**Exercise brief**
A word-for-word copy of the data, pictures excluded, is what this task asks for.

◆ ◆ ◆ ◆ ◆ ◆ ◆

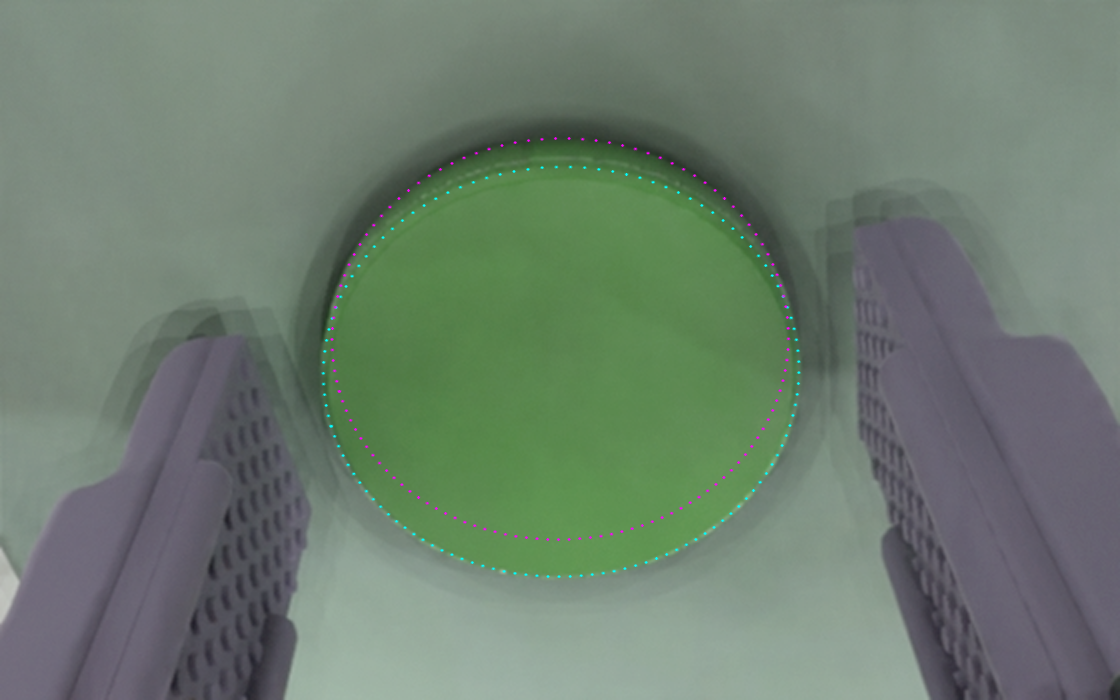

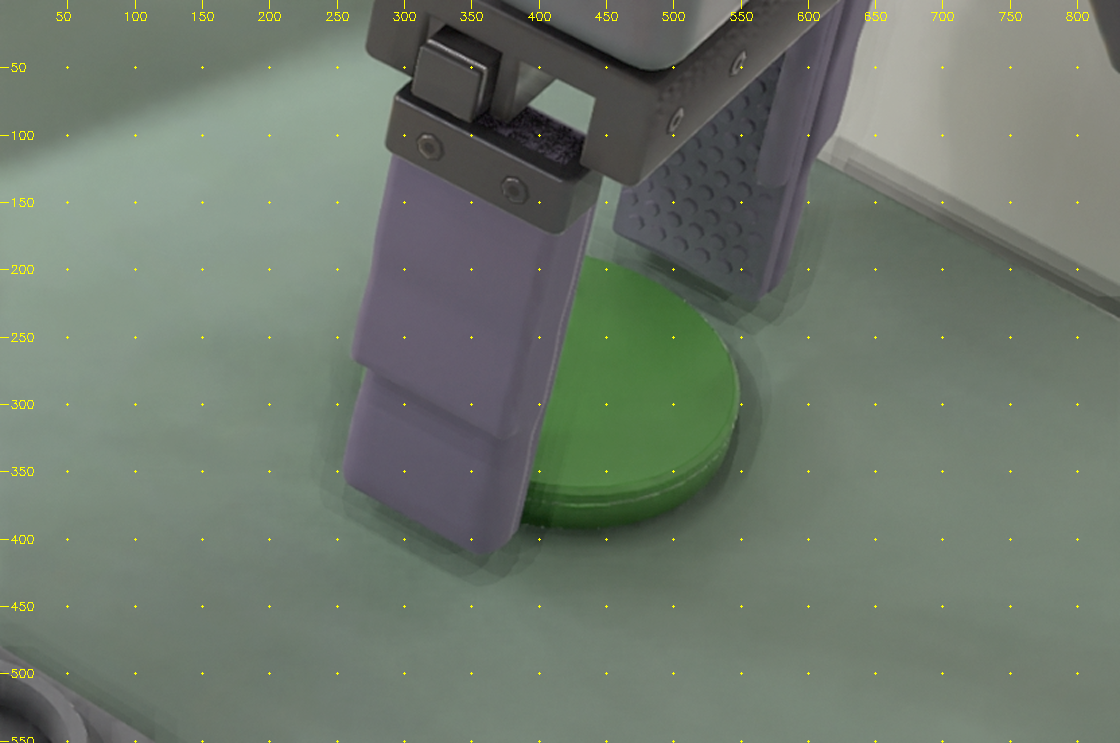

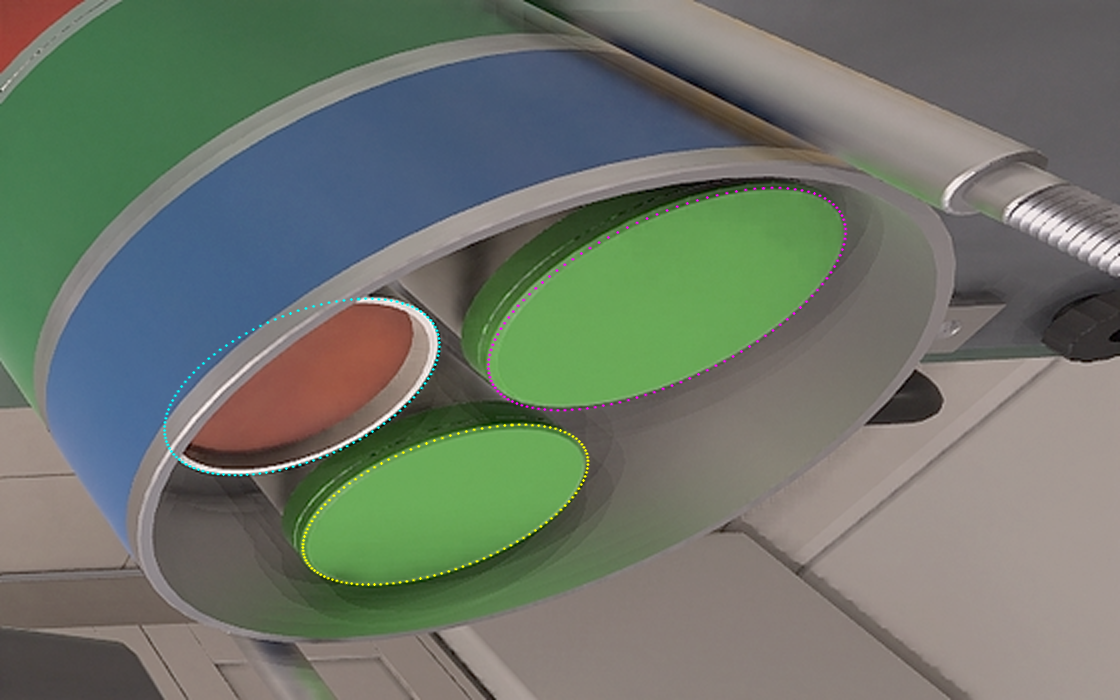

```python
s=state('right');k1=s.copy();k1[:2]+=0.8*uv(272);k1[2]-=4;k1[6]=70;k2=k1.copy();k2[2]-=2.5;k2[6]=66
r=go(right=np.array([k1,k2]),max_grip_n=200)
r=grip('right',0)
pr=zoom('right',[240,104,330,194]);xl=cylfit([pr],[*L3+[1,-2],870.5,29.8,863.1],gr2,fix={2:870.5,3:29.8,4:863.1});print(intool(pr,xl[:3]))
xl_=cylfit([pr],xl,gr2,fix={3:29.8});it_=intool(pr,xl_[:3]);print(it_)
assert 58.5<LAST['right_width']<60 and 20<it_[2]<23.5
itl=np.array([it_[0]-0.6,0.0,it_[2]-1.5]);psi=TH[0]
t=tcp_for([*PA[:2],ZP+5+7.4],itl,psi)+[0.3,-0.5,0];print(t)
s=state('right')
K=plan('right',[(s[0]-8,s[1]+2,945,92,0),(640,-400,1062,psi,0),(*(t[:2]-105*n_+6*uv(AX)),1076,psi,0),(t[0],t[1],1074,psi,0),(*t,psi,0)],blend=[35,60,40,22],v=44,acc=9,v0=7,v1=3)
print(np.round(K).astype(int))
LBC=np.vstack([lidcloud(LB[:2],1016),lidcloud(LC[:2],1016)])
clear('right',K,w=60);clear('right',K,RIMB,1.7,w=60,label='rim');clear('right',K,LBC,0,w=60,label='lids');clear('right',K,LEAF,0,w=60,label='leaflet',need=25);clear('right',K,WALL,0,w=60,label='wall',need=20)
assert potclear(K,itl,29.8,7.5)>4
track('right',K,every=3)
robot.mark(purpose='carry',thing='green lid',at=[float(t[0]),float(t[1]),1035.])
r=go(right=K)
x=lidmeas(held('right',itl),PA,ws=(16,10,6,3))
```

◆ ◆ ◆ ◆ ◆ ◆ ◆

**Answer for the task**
```python
s=state('right');k1=s.copy();k1[:2]+=0.8*uv(272);k1[2]-=4;k1[6]=70;k2=k1.copy();k2[2]-=2.5;k2[6]=66
r=go(right=np.array([k1,k2]),max_grip_n=200)
r=grip('right',0)
pr=zoom('right',[240,104,330,194]);xl=cylfit([pr],[*L3+[1,-2],870.5,29.8,863.1],gr2,fix={2:870.5,3:29.8,4:863.1});print(intool(pr,xl[:3]))
xl_=cylfit([pr],xl,gr2,fix={3:29.8});it_=intool(pr,xl_[:3]);print(it_)
assert 58.5<LAST['right_width']<60 and 20<it_[2]<23.5
itl=np.array([it_[0]-0.6,0.0,it_[2]-1.5]);psi=TH[0]
t=tcp_for([*PA[:2],ZP+5+7.4],itl,psi)+[0.3,-0.5,0];print(t)
s=state('right')
K=plan('right',[(s[0]-8,s[1]+2,945,92,0),(640,-400,1062,psi,0),(*(t[:2]-105*n_+6*uv(AX)),1076,psi,0),(t[0],t[1],1074,psi,0),(*t,psi,0)],blend=[35,60,40,22],v=44,acc=9,v0=7,v1=3)
print(np.round(K).astype(int))
LBC=np.vstack([lidcloud(LB[:2],1016),lidcloud(LC[:2],1016)])
clear('right',K,w=60);clear('right',K,RIMB,1.7,w=60,label='rim');clear('right',K,LBC,0,w=60,label='lids');clear('right',K,LEAF,0,w=60,label='leaflet',need=25);clear('right',K,WALL,0,w=60,label='wall',need=20)
assert potclear(K,itl,29.8,7.5)>4
track('right',K,every=3)
robot.mark(purpose='carry',thing='green lid',at=[float(t[0]),float(t[1]),1035.])
r=go(right=K)
x=lidmeas(held('right',itl),PA,ws=(16,10,6,3))
```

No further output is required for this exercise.